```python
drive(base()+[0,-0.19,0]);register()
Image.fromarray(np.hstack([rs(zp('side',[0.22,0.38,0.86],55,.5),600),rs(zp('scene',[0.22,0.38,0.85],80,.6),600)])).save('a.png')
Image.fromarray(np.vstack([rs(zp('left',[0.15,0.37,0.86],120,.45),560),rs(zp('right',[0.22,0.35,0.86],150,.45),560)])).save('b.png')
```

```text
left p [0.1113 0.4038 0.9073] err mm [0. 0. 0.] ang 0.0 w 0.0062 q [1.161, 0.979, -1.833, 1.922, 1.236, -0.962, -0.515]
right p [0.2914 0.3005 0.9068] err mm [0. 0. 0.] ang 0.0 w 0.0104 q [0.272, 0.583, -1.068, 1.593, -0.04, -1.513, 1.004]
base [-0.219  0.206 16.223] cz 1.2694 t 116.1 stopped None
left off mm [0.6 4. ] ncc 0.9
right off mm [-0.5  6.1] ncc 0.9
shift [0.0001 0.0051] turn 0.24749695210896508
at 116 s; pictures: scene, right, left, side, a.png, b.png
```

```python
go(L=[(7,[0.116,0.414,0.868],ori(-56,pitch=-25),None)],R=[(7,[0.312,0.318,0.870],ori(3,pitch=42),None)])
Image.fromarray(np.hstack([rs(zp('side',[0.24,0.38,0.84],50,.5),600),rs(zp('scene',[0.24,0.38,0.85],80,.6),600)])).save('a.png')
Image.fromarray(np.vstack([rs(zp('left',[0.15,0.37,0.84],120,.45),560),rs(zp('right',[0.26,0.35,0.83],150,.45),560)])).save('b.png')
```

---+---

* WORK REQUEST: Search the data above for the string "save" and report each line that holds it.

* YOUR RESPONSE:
Image.fromarray(np.hstack([rs(zp('side',[0.22,0.38,0.86],55,.5),600),rs(zp('scene',[0.22,0.38,0.85],80,.6),600)])).save('a.png')
Image.fromarray(np.vstack([rs(zp('left',[0.15,0.37,0.86],120,.45),560),rs(zp('right',[0.22,0.35,0.86],150,.45),560)])).save('b.png')
Image.fromarray(np.hstack([rs(zp('side',[0.24,0.38,0.84],50,.5),600),rs(zp('scene',[0.24,0.38,0.85],80,.6),600)])).save('a.png')
Image.fromarray(np.vstack([rs(zp('left',[0.15,0.37,0.84],120,.45),560),rs(zp('right',[0.26,0.35,0.83],150,.45),560)])).save('b.png')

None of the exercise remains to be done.